Although the 2017 Amendment was enacted as a temporary and conditional measure, when it became clear the UST System Fund surplus was projected to exceed $200 million the following year, annual amendments to 28 U.S.C. § 1930(a)(6) were passed by Congress as part of year-end budget bills to increase the required surplus needed to trigger reversion to the pre-2017 Amendment fee schedule. See Consolidated Appropriations Act, 2020, Pub. L. No. 116-93, § 219 (Dec. 20, 2019) (substituting $300 million for $200 million as the surplus threshold); Consolidated Appropriations Act, 2021, Pub. L. No. 116-260, § 218 (Dec. 27, 2020) (same).

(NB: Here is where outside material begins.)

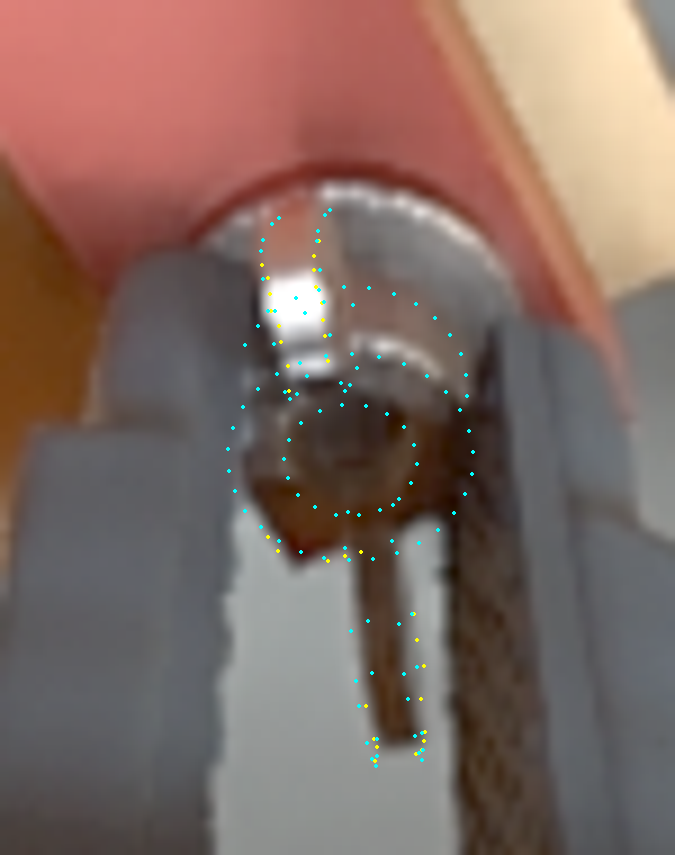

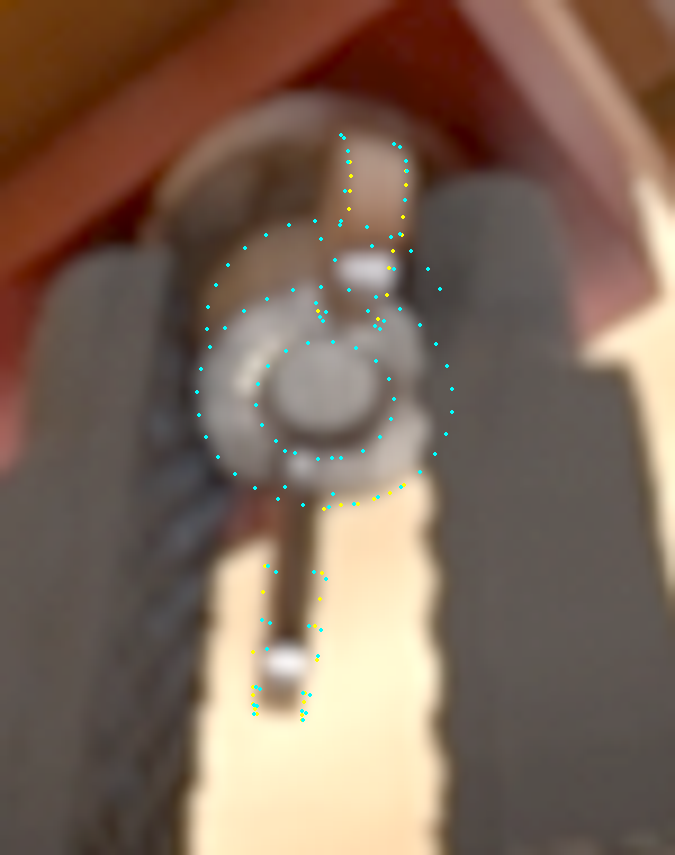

In an overhaul of the 2017 Amendment signed into law in January 2021, Congress included amendments to be in effect through 2026 to both: (i) 28 U.S.C. § 1930(a)(6), which replaced the fee schedule of the 2017 Amendment with a new fee schedule no longer tied to the level of surplus in the UST System Fund; and (ii) 28 U.S.C. § 1930(a)(7), by changing the word "may" to "shall" to mandate that the new fees take effect in BA districts. See Bankruptcy Administration Improvement Act of 2020, S. 4996 (116th Cong.), Pub. L. No. 116-325 (2021) ("2021 Amendment"). Congress expressly dictated that the 2021 Amendment's terms should apply to new and pending cases beginning with the quarter after its enactment, i.e., the second quarter of 2021. Therefore, because the 2021 Amendment replaced the 2017 Amendment and amended the language of 28 U.S.C. § 1930(a)(7) governing fees in BA districts, the Supreme Court's resolution of the issue presented in Siegel will not impact quarterly fees paid by debtors from the second quarter of 2021 forward.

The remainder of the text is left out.